Foraging We utilize the fundamental mechanics of the Model of Multiple Cells, namely the movement of bubbles, and add a more complex selection of the stimulus point to cause the organisms to form a Steiner tree. Following the explore-and-fuse approach, we begin by spawning multiple Physarum organisms. Let \(cells_{intial}\) be the number of cells initially spawned. We set each of the points to be connected as an active zone. On every iteration, we keep track of \(points_{discovered}\), the number of active zones the cells are currently in contact with. We also track the number of disjoint cells which contain at least one point. We refer to this number as \(cells_{effective}\). Note that if a cell does not contain a point, it is not counted in \(cells_{effective}\).

Next, we repeatedly choose a random stimulus point to introduce the bubble and let it percolate through the cells. The stimulus point can be chosen from any square of cytoplasm in state 2; it is not limited to a certain cell. On every iteration, we have two options for the stimulus point. We can randomly choose a piece of cytoplasm in state 2 that lies inside any active zone that has already been found. This will bring cytoplasm to the active zone and help prevent the cells from moving away from active zones that have already been discovered. The other option is to randomly choose a square in state 2. This helps the cells explore in random directions and find more active zones. The probability \(p_\text {random}\) that we choose the second option is defined according to:

$$\begin{aligned} p_\text {random}:= \frac{N - points_{discovered} + cells_{effective} - 1}{N + cells_{initial}}. \end{aligned}$$

In Eq. 1, the number of points not found is represented by \(N - points_{discovered} \), and \(cells_{effective} - 1\) represents the number of cells that still need to fuse. Consequently, the probability of choosing the second option that favors exploration is higher when there are more points left to find and more cells to be fused. When \(p_\text {random}\) becomes zero (one organism is connecting all the points), it is time to move from the foraging phase of the algorithm to the shrinking phase.
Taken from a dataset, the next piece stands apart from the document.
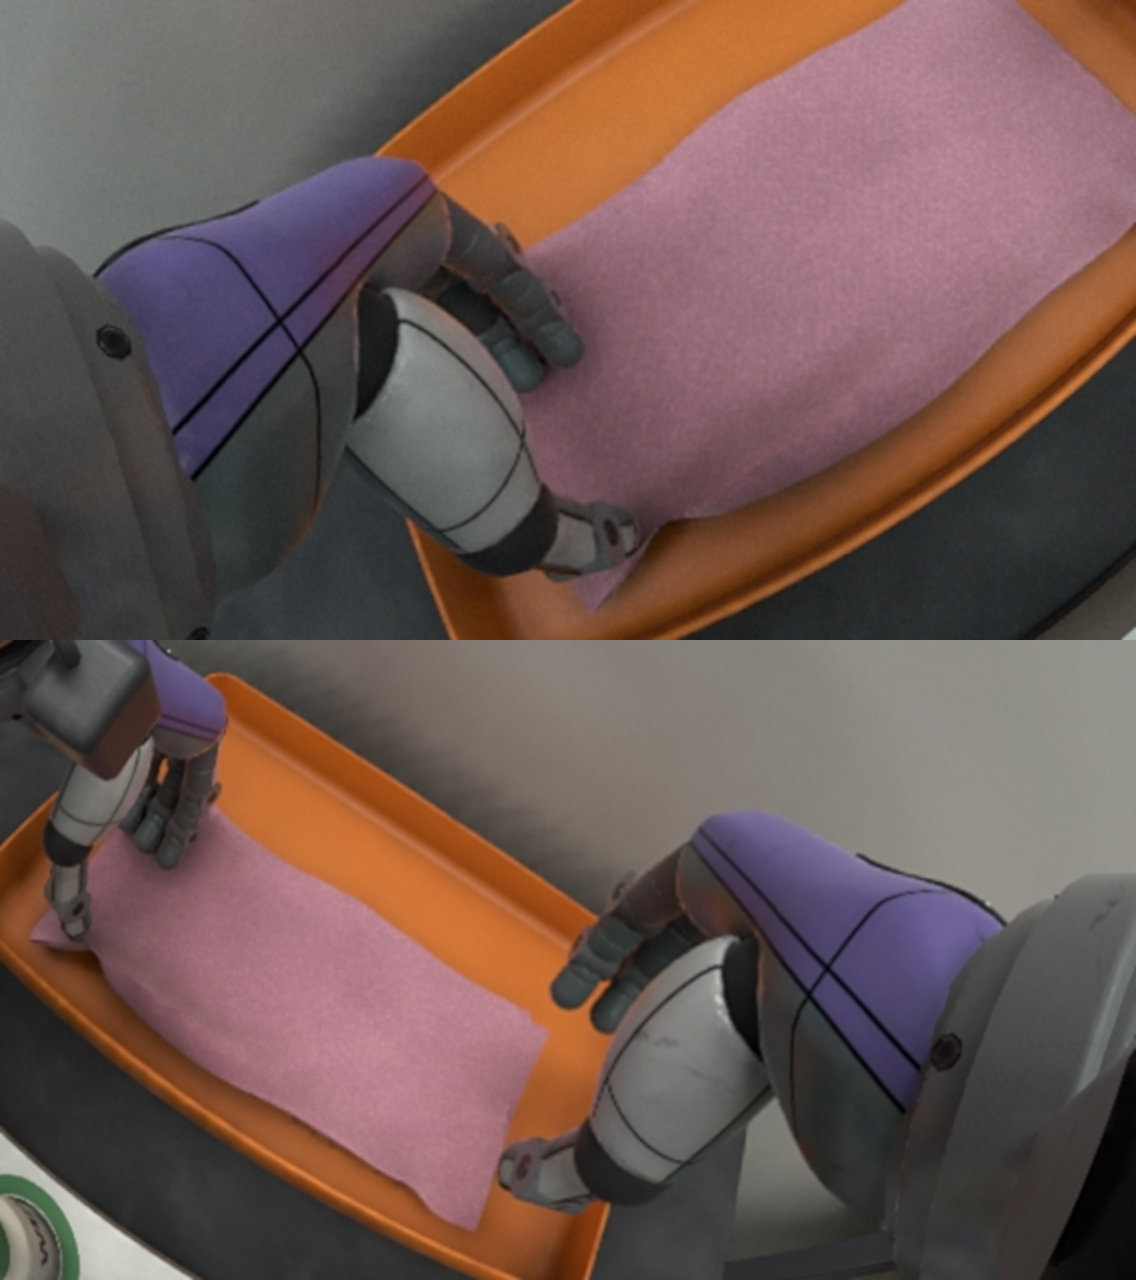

Shrinking In this phase of the algorithm, \(p_\text {random}\) is zero and thus stimulus points are selected in the active zones. When there are no stimulus points in the active zones, we randomly choose a piece of cytoplasm to remove from inside an active zone. We change the state of that square to zero, decreasing the area of the cell and also creating some viable stimulus points. We also keep track of the number of iterations since the area of the cell last changed. When this number passes a threshold (1 million was used in this paper), the algorithm terminates. While this termination approach does not necessarily guarantee a Steiner tree, we find that for the vast majority of applications such as network design, a couple extra loops or unnecessary connections are not problematic. If the final result absolutely must be a Steiner tree, it is possible to implement a floodfill algorithm to check if there are still loops in the tree and continue to run the shrinkage phase until there are no longer any loops.

Time complexity

In this section, we analyze the time complexity of the Physarum Steiner Algorithm. There are two variables to be considered: N the number of points and M the size of the grid. We first analyze the effect of independently varying N and M, and then vary N at a fixed ratio to M. We measure the number of iterations that the algorithm takes to terminate. Note that each iteration of the Physarum Steiner Algorithm is not necessarily linear, but this is dependent on the specifics of the implementation which is beyond the scope of this paper. For example, if each cell is implemented using disjoint-set union data structure or checking for merges is only called on neighboring cells, the time complexity is greatly increased. We believe that there are still improvements that can be made to our implementation, which is publicly available31. For our time complexity trials, we use size 9 square cells spaced one apart which leads to a short foraging phase and a much longer shrinking phase.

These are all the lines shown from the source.